Juiz vreadores pomens bõs e pouo da minha cidade de cojmbra eu elRey vos emuio muyto saudar. vy os apomtamparticulares que me emuiastes por Ruy de saa pe Ruy botelho vossos procuradores ao juramemto do primcepe meu sobre todos muyto amado e prezado filho em as cortes que ora fiz nesta cidade deuora.
...
E eu terey lembramça do que me emuiaes apomtar acerqua da mudamça dos estudos pera nese caso fazer o que me bem parecer.
...
fernam da costa a fez em euora a XXX dias dagosto de 1535.
Rey
Rpta aos apomtamtas de cojmbra."
«A favor da conservação da Universidade em Lisboa consta que sómente sahiu a campo, como era de esperar, o conselho da mesma, deliberando em 25 de outubro de 1535 que, para esse effeito, se empenhassem ante elrei todas as instancias e diligencias possiveis — Not. Chron., cit., n.° 1188.»
Vid. Cartas dos reis e dos infantes sobre varios assumptos tocantes ao mosteiro de Sancta Cruz de Coimbra, á Universidade, e a alguns Collegios das Ordens religiosas da mesma cidade, desde 1518 a 1571, em O Instituto, vol. 36, Coimbra, 1889, pp. 728-729.
O assunto foi retomado ultimamente pelo Dr. Mário Brandão, o qual criteriosa e eruditamente lhe dedicou as pp. 171-178 do livro que publicou em colaboração com o Dr. M. Lopes de Almeida sob o título : A Universidade de Coimbra. Esboço da sua história, Coimbra, 1927.
II (§ 4)
Esta oração de André de Resende foi recentemente reeditada pelo Dr. Luís de Matos, em Quatro orações latinas proferidas na Universidade e Colégio das Artes (Século XVI), Coimbra, 1937. O passo transcrito por Leitão Ferreira pode ler-se nesta edição, a p. 65.
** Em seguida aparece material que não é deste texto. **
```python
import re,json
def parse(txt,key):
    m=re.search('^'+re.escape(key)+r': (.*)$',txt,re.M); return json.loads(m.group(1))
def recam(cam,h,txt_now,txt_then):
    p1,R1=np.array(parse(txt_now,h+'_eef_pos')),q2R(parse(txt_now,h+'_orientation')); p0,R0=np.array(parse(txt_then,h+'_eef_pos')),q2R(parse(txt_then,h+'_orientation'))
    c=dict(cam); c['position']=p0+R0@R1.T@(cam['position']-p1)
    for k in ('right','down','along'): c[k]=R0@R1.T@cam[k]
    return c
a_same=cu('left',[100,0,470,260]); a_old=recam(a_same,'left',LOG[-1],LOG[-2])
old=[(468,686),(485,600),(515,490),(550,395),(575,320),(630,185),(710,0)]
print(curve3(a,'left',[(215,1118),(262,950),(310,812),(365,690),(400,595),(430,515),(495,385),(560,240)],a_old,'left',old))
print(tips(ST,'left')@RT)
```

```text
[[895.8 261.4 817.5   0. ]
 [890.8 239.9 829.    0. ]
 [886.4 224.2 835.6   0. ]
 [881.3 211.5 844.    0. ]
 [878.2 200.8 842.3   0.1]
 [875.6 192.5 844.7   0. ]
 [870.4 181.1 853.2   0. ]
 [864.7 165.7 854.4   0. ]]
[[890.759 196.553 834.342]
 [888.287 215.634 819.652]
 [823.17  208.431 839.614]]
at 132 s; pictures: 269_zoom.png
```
Veja-se na nota imediata a crítica de Fr. Manuel do Cenáculo Vilasboas aos juízos de Resende.
III (§ 5)
SOBRE A «DECADÊNCIA» DA UNIVERSIDADE DE LISBOA NOS ANOS IMEDIATAMENTE ANTERIORES A 1537
Ao contrário das anteriores transferências da Universidade, que parece terem sido essencialmente mudanças de local, sem alterações profundas na estrutura ou na orgânica do ensino, a transferência de 1537 iniciou um período novo na história universitária e na da cultura científica.
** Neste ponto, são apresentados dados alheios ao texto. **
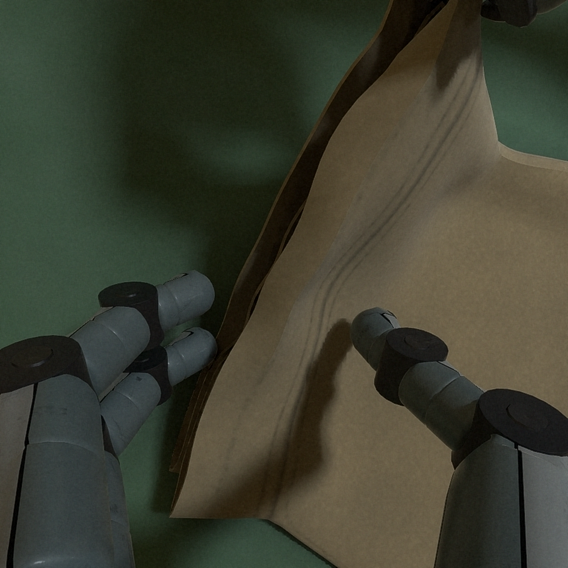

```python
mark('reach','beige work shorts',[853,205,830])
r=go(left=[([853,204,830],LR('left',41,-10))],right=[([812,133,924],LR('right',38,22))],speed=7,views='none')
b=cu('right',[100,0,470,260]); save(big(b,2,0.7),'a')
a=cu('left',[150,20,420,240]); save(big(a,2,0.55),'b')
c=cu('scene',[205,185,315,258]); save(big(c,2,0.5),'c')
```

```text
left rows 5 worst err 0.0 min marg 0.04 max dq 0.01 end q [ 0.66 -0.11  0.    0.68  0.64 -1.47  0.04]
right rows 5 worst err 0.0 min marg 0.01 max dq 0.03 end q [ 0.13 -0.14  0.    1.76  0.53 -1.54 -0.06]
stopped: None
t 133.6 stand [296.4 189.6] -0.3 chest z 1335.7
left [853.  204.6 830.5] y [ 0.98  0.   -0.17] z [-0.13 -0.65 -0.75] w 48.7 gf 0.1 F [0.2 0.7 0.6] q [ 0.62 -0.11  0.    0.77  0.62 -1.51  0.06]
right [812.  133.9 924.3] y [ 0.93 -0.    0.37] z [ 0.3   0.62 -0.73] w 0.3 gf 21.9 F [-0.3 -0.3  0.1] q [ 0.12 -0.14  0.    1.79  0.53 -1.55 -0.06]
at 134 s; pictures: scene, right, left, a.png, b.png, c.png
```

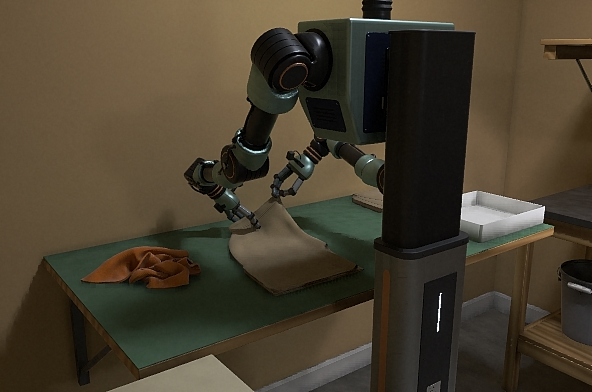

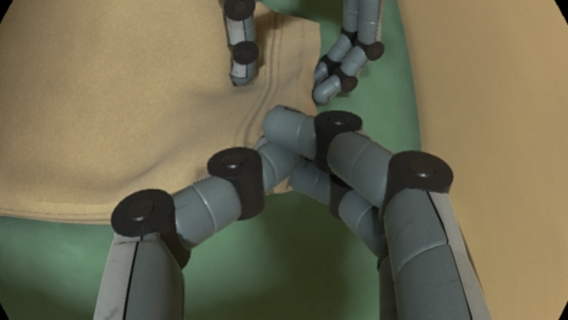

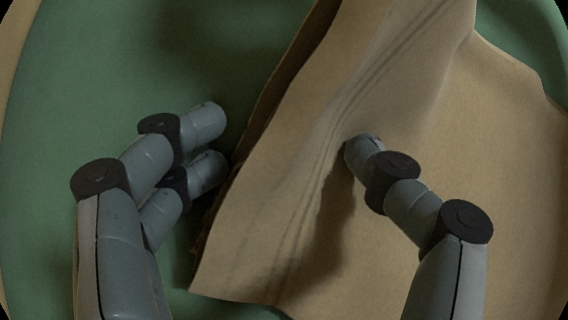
Dentre as prováveis razões que decidiram D. João III a ordenar a transferência, Leitão Ferreira aponta neste parágrafo, como «muito verosimil» a «notavel e assas sensivel decadencia» em que a Universidade de Lisboa «se achava quasi já precipitada, sem aquela frequencia fervorosa de alumnos, que a deviaõ tornar esplendida... ».
Não precisou Leitão Ferreira o sentido e a extensão que atribuía ao termo decadência, pois é óbvio que ele tanto pode designar a diminuição da frequência escolar, como a exiguidade da atividade científica, ou ainda o concurso simultâneo destas duas significações.
Os documentos da Universidade de Lisboa, que até nós chegaram, não contêm os registos da matrícula escolar. É certo que por esta época era apreciável a emigração de estudantes portugueses, quase sempre bolseiros do rei ou das ordens monásticas, para universidades estrangeiras, sobretudo Paris; porém essa emigração, mais qualitativa que quantitativa, afetando particularmente, senão exclusivamente, os estudantes que se consagravam ao estudo da teologia, apenas privaria a Universidade de umas dezenas de alunos. A opinião de Leitão Ferreira, interpretada no primeiro sentido, não pode, pois, firmar-se objetivamente; e racionalmente, parece, pelo menos, exagerada.
A segunda significação foi eruditamente analisada por Fr. Manuel do Cenáculo Vilasboas, nos Cuidados Literarios do Prelado de Beja em graça do seu bispado, Lisboa, 1791, pp. 239-250, nos seguintes termos:
«Sirvão tambem as noticias que passo a escrever, ao desengano de ter havido naquelle tempo em o Reino letras e sabios de sam constituição e de muito credito. Se por ventura deixavão livre a opinião de melhorar a Universidade passando de Lisboa para Coimbra em quanto á materialidade do sitio mais socegado, e de mais cómmodas relações aos Provincianos concorrentes a estudar, com tudo nunca podia ser motivo a falsa e imaginada pobreza de literatura para a impertinente causa que muitos annos durou no Reinado de D. João III, sobre tomar-se arbitrio na fundação de huma Universidade, como se a de Lisboa não florecesse da maneira que acabamos de dizer, e vou repetir para lhe tirar a infamia.